Der kleine Junge und die schöne Frau

von Joachim Klinger

© Joachim Klinger
Der kleine Junge und die schöne Frau
 
Der kleine Junge kam zu einer schönen Frau.
 
Sie saß am Tisch, hatte ihr Gesicht in beide Hände gelegt und weinte. Vor ihr stand das Bild eines jungen Mannes.
Der kleine Junge setzte sich schweigend auf einen Schemel und wartete eine Weile.
 
Dann deutete er auf das Bild und fragte: „Ist er tot?“
Die schöne Frau blickte auf und sagte: „Aber nein! Was willst du?“
 
„Warum weinst du dann?“ fragte der kleine Junge.

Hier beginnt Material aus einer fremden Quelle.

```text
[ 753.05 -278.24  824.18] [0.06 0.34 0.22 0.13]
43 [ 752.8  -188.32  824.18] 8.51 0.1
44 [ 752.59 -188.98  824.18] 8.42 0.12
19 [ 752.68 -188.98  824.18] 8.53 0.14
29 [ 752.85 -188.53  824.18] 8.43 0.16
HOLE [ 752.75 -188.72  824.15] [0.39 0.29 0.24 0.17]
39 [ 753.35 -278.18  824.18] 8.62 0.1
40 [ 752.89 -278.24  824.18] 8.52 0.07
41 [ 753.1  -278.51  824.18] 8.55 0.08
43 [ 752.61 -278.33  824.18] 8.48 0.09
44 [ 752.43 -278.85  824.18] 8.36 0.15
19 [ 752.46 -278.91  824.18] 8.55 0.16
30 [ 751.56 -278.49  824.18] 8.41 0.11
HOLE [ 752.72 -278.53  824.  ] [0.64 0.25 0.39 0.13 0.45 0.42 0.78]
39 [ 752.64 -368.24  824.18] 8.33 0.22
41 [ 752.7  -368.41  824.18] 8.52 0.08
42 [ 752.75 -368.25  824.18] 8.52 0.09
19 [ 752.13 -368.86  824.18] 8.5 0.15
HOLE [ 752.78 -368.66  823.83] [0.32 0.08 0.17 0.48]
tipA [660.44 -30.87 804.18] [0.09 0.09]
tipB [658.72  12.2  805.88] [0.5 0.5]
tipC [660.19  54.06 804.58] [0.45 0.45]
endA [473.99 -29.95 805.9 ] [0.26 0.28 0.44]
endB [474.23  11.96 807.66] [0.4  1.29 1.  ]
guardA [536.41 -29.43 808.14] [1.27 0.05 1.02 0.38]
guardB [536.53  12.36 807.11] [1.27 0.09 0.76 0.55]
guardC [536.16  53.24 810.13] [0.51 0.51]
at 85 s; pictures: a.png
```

„Das verstehst du nicht“, sagte die schöne Frau.
 
„Ich habe auch geweint“, sagte der kleine Junge, „damals, als die Sache mit Lore passierte.“
Die schöne Frau wurde aufmerksam. „Was passierte?“ fragte sie.
 
„Das war im Kindergarten“, sagte der kleine Junge, „wenn wir uns aufstellen mußten, nahm die Lore immer meine Hand. Sie hatte dicke Zöpfe und schöne Augen. Aber eines Tages hat sie mich stehen lassen und wollte mir die Hand nicht geben.“
 
„Warum?“ fragte die schöne Frau.
„Ich habe sie gefragt“, sagt der kleine Junge, „meine Mutter will nicht, daß ich mit dir spiele, sagte sie.  Sie meint, du seiest armer Leute Kind. Danach habe ich zu Hause geweint.“
 
Die schöne Frau nahm das Bild des jungen Mannes an sich. „Ja“, sagte sie, „bei mir ist das so ähnlich. Es tut weh.“
„Ja“, sagte der kleine Junge, „aber nun habe ich einen Freund, und es tut nicht mehr weh.“
 
Die schöne Frau schob das Bild des jungen Mannes in die Tasche und sagte: „Ja, es wird dauern.“
 
„Ich gehe jetzt zu meinem Freund“, sagte der kleine Junge und stand auf. „Mein Großvater sagt: man trifft immer wieder Menschen, die nett sind.“
 
Die schöne Frau lächelte und nickte.